Catalogue
Goth fashion is stereotyped as a dark, sometimes morbid, eroticized fashion and style of dress. Typical gothic fashion includes dyed black hair, dark eyeliner, black fingernails, black period-styled clothing; goths may or may not have piercings. Styles are often borrowed from the Elizabethan, Victorian or medieval period and often express Catholic or other religious imagery such as crucifixes or ankhs. The extent to which goths hold to this style varies amongst individuals as well as geographical locality, though virtually all Goths wear some of these elements. Fashion designers, such as Alexander McQueen and John Galliano, have also been described as practicing "Haute goth". Goth fashion is often confused with heavy metal fashion: outsiders often mistake fans of heavy metal for goth, particularly those who wear black trench coats or wear "corpse paint" (a term associated with the black metal music scene). Further information available at Pawn Brokers.
- Gavin Baddeley: Goth Chic: A Connoisseur's Guide to Dark Culture (Plexus, US, August 2002, ISBN 0-85965-308-0)
- Richard Davenport-Hines: Gothic: Four Hundred Years of Excess, Horror, Evil and Ruin. 1999: North Port Press. ISBN 0-86547-590-3 (trade paperback)—A voluminous, if somewhat patchy, chronological/aesthetic history of Gothic covering the spectrum from Gothic architecture to The Cure.
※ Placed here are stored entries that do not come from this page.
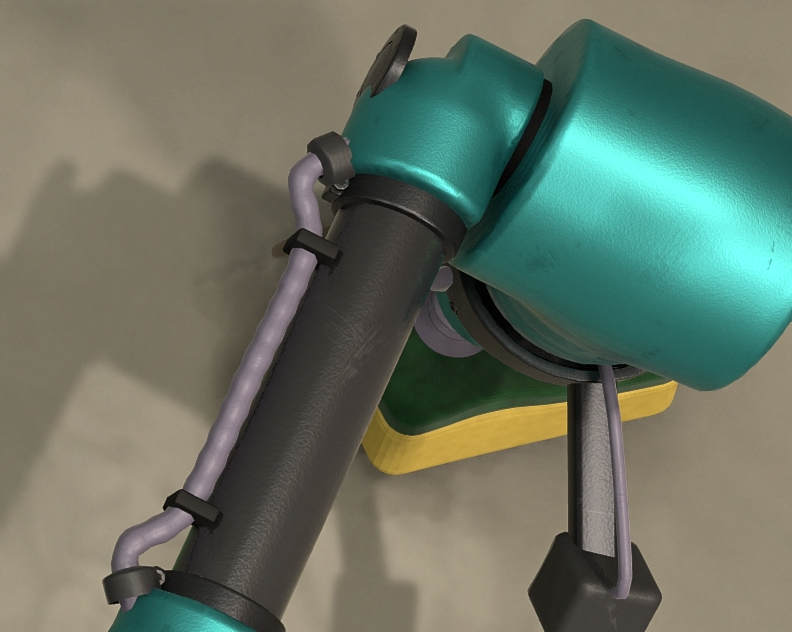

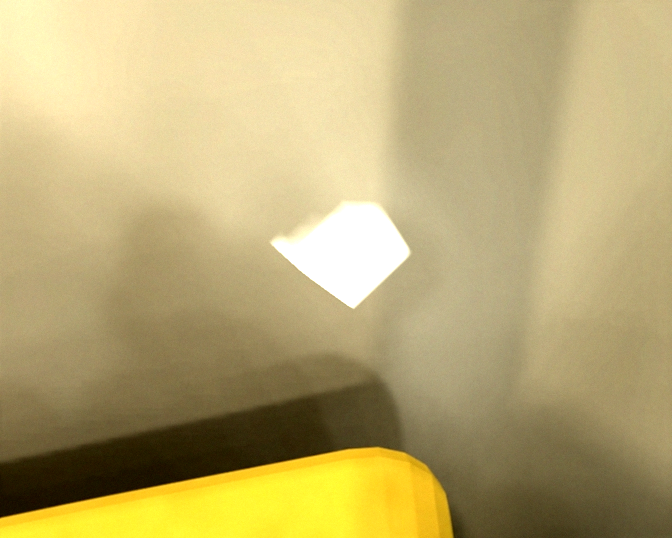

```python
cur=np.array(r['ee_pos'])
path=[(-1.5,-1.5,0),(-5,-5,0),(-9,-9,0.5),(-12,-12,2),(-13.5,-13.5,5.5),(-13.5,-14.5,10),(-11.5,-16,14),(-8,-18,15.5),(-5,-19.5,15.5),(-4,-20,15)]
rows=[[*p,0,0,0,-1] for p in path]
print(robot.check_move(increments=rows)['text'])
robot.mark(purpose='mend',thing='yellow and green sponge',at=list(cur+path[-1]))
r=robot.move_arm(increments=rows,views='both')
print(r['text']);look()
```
- Embracing the Darkness; Understanding Dark Subcultures by Corvis Nocturnum (Dark Moon Press 2005. ISBN 978-0976698401) Features interviews with Michelle Belanger, "The Vampire" Don Henrie of Sci-Fi Channel's Mad Mad House, current Church of Satan High Priest Magus Peter H. Gilmore, Playboy and Fetish model Bianca Beauchamp, gothic clothing designer Kambriel, Geoff Kayson (founder of the occult jewelry retailer Alchemy Gothic), members of the dark metal band URN, and others.
- Digitalis, Raven: Goth Craft: The Magickal Side of Dark Culture (2007: Llewellyn Worldwide)—includes a lengthy explanation of Gothic history, music, fashion, and proposes a link between mystic/magical spirituality and dark subcultures.